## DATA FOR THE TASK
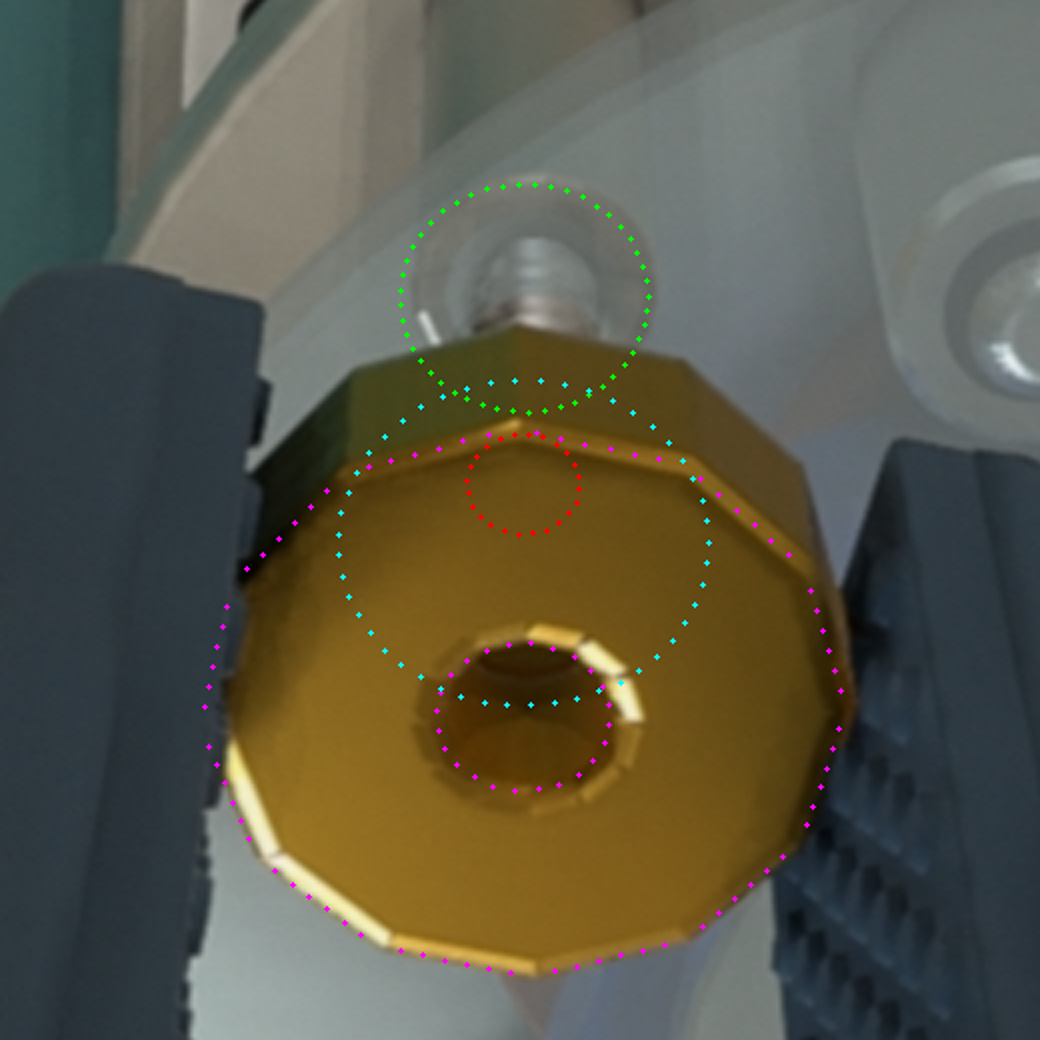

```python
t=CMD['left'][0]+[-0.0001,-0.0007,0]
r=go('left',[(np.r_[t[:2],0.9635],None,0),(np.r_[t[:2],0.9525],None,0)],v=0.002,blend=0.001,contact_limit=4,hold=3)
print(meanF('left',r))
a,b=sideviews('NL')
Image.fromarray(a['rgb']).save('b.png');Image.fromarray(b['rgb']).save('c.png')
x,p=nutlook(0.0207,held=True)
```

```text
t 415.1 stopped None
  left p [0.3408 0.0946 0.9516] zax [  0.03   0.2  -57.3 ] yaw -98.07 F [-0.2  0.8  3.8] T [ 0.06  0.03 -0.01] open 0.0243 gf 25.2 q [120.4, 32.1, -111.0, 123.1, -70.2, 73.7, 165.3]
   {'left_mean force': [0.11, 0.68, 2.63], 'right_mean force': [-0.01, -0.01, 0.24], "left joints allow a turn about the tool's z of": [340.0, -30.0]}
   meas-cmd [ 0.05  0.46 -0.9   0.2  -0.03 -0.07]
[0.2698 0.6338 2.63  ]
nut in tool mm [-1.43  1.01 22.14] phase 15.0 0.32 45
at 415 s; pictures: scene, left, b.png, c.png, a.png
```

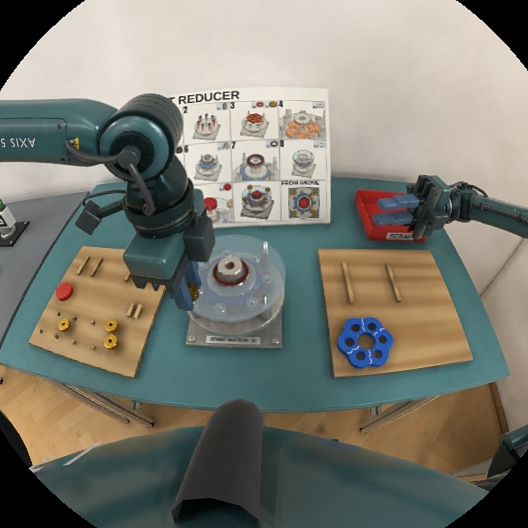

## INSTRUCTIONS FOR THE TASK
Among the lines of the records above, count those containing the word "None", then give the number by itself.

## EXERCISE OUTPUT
2